“My spouse seems depressed sometimes. How can I help?” Ensign, Apr. 1984, 21
D. Russell Crane, Ph.D., Marriage and Family Therapy, Brigham Young University. First, let me briefly describe what depression is. Then the suggestions that follow may be of more practical value.
There are several types of depression. One type is depression caused by a reaction to a sudden significant loss or change in life’s circumstances. The sudden changes may come from the loss of a loved one, friend, job, or favorite activity—or from moving, aging, illness, or problems with children.
Other types of depression can be caused by experiences earlier in life, such as being raised in a critical or punishing family (often resulting in low self-esteem). It may also be caused by responses to current life circumstances, such as regret over unfulfilled expectations or resentment toward a controlling or manipulative spouse. Infrequently, depression may also be caused by chemical imbalances in the body.
Individuals suffering from depression will most often experience some (but not necessarily all) of these symptoms: increased irritability; more crying than usual or, in extreme cases, an inability to cry; withdrawal from friends and family; decreased energy; unplanned weight loss and loss of appetite; sleeplessness; decrease in sexual feelings; increased preoccupation with body functions or with changes in appearance. He or she may experience feelings such as sadness, pessimism, a sense of failure or guilt, self-dislike, self-criticism, and boredom. He or she may make jokes or specific statements about suicide.
Depression is best thought of as a continuum—with normal sadness on one end and extreme feelings of depression on the other. Most of us experience normal fluctuations in mood. But the intensity and duration of the negative mood in a depressed person is excessive.
With this short background, let’s look again at the question: What can you do if your husband or wife is experiencing depression?
First, express your feelings of understanding and empathy. Although you may not have experienced the symptoms to a similar degree, accept the reality of your spouse’s feelings and express a sincere desire to help.

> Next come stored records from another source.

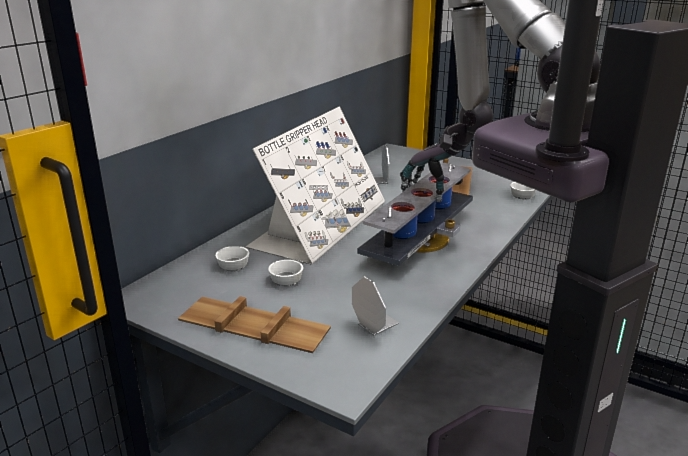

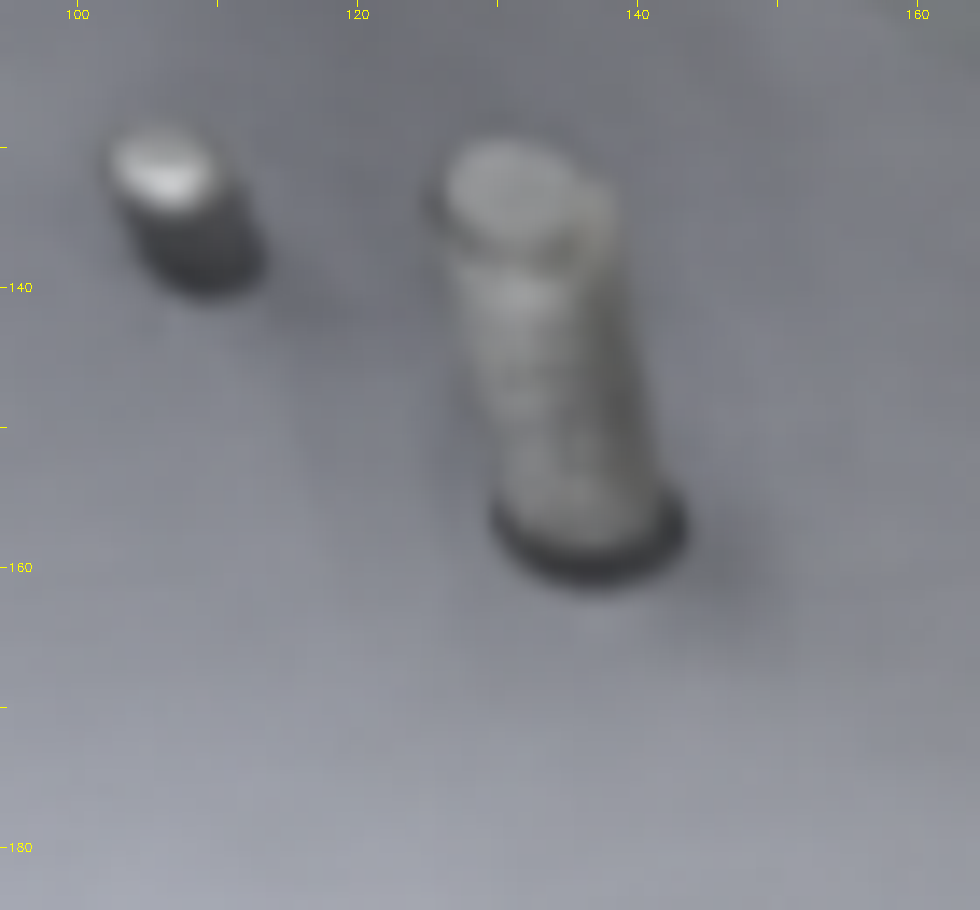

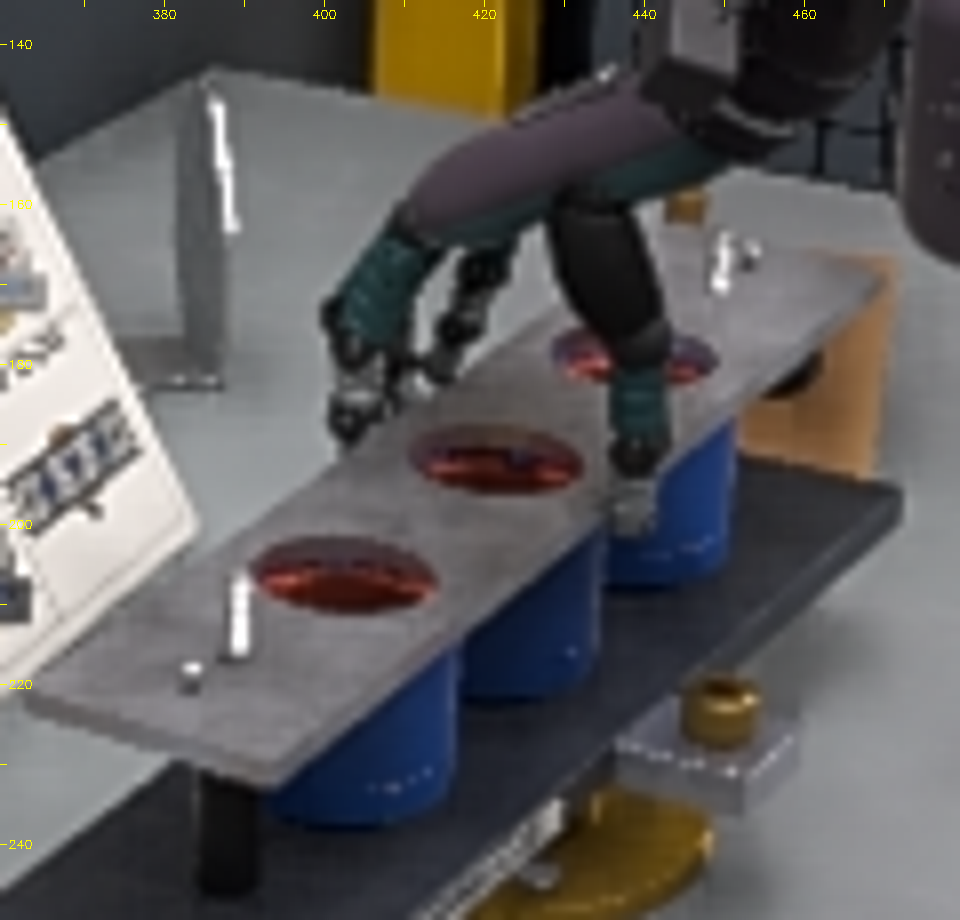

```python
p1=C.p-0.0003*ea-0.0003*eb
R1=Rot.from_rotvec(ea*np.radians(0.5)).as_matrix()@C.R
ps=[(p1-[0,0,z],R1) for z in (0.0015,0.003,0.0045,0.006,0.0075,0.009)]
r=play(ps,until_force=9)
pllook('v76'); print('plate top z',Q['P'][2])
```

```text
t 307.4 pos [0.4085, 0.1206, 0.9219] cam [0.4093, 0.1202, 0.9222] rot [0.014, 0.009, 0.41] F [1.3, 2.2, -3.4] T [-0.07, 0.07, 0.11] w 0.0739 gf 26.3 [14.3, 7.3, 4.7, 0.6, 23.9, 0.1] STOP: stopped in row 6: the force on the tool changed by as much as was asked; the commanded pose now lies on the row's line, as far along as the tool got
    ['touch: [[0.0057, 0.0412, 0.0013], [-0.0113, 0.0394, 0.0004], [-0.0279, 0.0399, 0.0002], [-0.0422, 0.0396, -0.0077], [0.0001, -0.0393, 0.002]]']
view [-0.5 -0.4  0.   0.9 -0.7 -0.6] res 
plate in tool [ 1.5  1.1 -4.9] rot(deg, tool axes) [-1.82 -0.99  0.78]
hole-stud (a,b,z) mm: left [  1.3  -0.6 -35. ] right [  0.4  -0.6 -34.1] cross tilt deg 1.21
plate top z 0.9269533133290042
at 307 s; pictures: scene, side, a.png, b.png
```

Second, continue to live a gospel-centered life. Regular spiritual activity teaches us all the principles of patience, forgiveness, and empathy. Seek the Spirit in your own life as a comfort and a guide. Continue regular individual and husband/wife prayer and gospel study. The scriptures are full of examples of courage and hope. Such examples can be a source of help, hope, and optimism, even in difficult times.
Third, discuss with your partner the possibility of seeking additional help. If you feel it is appropriate, you may want to counsel with your bishop together. He may suggest a professional in your area who can help with depression. Volunteer to go to treatment together. Your willingness to participate in treatment shows your concern and your desire to be nonjudgmental about the problem.

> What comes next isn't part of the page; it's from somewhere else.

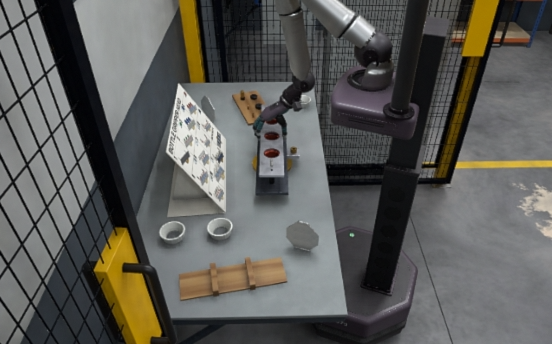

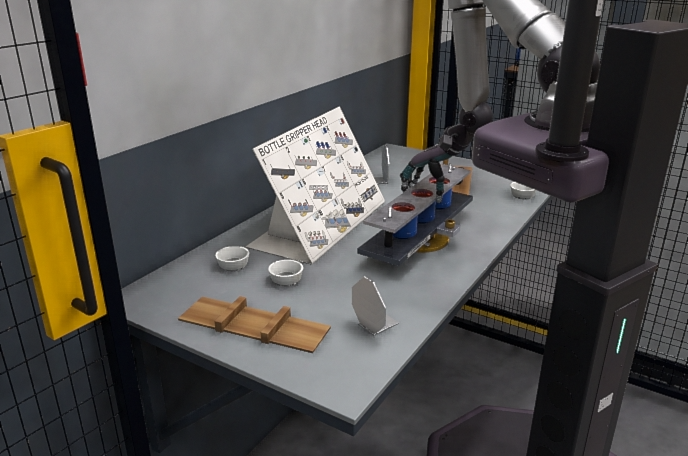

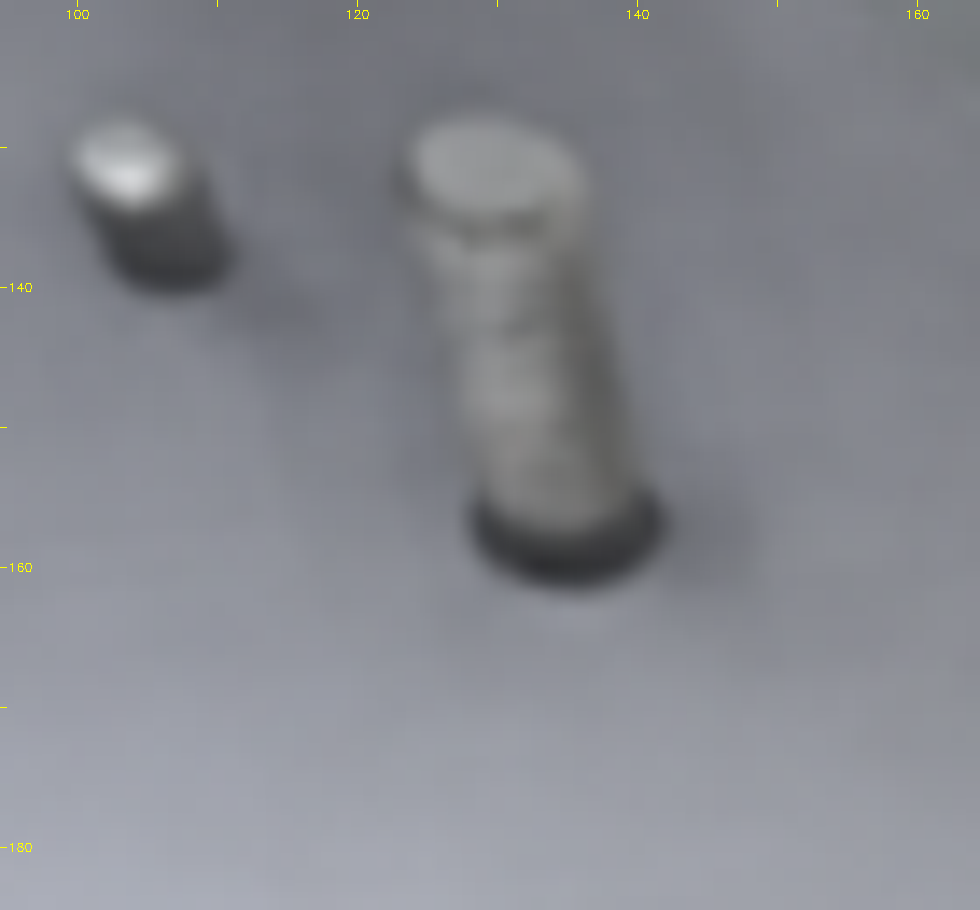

Fourth, examine yourself to see if you may have contributed to your partner’s feelings of depression. Make necessary changes. However, resist the temptation to heap all the blame upon yourself.

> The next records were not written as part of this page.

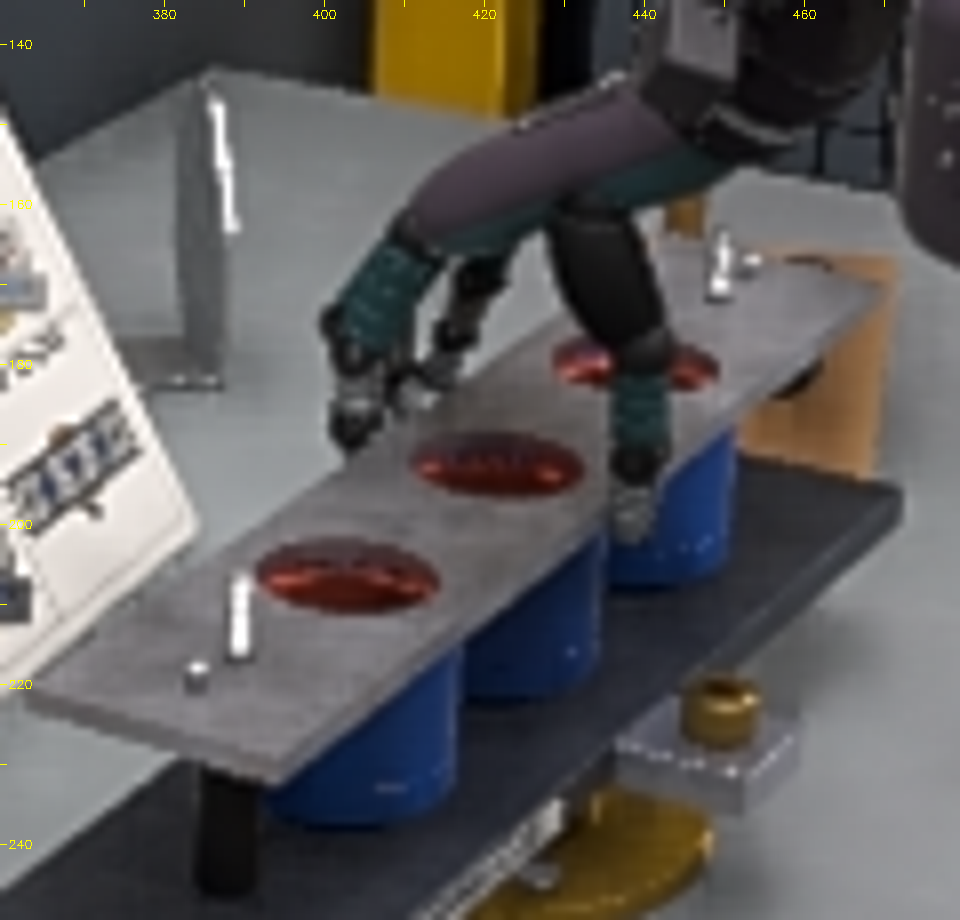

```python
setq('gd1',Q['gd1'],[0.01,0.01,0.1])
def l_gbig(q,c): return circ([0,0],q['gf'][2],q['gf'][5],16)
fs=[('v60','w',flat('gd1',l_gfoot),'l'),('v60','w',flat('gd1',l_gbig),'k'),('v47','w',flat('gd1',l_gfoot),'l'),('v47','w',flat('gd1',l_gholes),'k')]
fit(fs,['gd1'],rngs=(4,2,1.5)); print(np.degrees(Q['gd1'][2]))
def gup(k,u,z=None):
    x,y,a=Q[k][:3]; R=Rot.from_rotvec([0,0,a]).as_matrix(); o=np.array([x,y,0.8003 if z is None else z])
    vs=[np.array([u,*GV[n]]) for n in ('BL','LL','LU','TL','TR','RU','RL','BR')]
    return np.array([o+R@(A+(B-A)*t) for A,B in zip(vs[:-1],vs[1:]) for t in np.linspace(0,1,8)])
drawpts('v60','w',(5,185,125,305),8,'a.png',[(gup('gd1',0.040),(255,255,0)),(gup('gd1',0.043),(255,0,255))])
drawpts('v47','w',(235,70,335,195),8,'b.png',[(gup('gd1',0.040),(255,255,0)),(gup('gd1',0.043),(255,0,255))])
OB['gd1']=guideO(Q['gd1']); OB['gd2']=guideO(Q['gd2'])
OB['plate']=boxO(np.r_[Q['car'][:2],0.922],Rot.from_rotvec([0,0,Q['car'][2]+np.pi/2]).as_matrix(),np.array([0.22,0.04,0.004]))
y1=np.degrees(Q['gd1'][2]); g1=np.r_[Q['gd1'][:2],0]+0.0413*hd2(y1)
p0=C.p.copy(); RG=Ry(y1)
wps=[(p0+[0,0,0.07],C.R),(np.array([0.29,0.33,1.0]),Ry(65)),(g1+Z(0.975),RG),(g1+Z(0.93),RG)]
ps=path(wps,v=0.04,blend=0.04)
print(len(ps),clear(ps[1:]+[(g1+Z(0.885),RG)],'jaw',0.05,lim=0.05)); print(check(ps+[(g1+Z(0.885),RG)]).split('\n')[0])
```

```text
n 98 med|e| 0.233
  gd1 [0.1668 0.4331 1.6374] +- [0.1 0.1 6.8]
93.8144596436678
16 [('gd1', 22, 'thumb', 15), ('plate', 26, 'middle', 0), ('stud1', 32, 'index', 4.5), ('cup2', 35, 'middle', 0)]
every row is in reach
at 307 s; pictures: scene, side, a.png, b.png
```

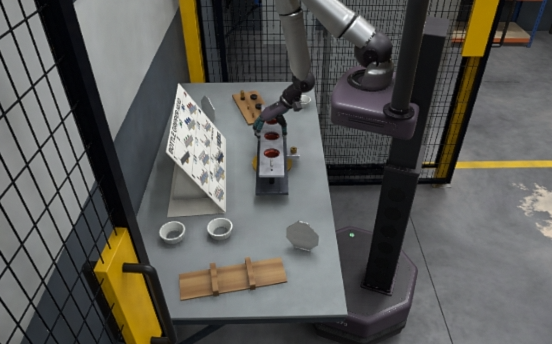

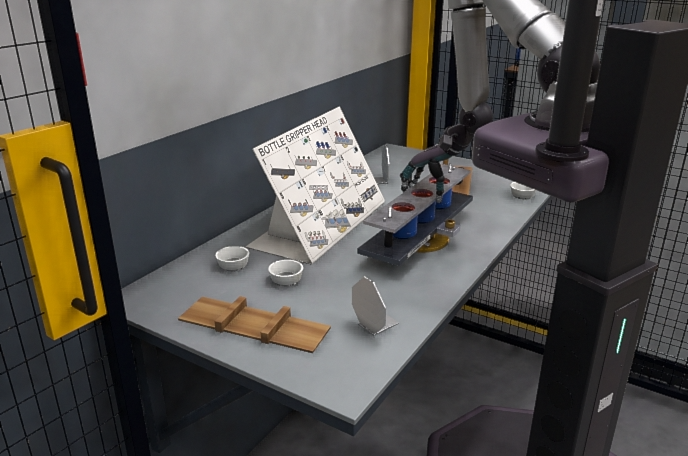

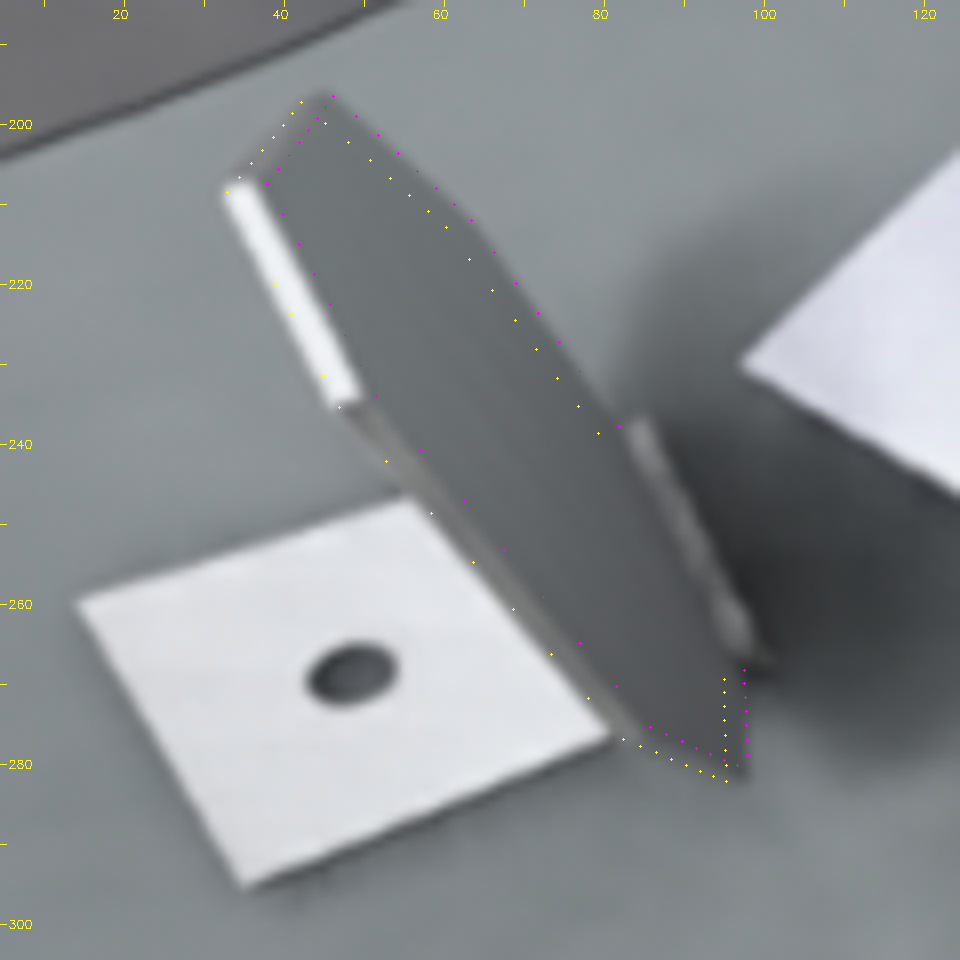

Fifth, resist also the tendency to blame others, even in cases where past experiences or present circumstances can be accurately identified as being the “cause” of depression. Little is gained by blaming and expressing anger towards the “cause.” Resentment seldom leads to resolution of the problem. Rather, it leads to more depression and anger. The best solution is to practice forgiveness.
Sixth, instead of talking to your spouse about mistakes or failures, talk about accomplishments, goals, and present and past successes. Focus on the positive aspects of your life together and on your spouse’s good qualities as a person. Rather than rejecting or withdrawing from your companion, maintain regular times together and include him or her in family decisions and activities.
Seventh, do what you can to relieve tensions and pressures. But avoid the trap of producing dependency and a feeling of helplessness by accepting too much responsibility. There is a fine line between helping and helping “too much.” Many times, help with housework or yardwork or encouraging a temporary break from everyday responsibilities can relieve some of the pressure your spouse feels. But it’s important to provide such help in a sincere spirit of love rather than in a spirit of resentfulness or condescension.
Eighth, continue to show your love. Giving praise, thanks, compliments, and affection to your spouse will be reassuring and comforting during this crisis. Don’t be discouraged if your attempts to show love are not immediately returned or acknowledged. They do have a positive effect and will be remembered and appreciated.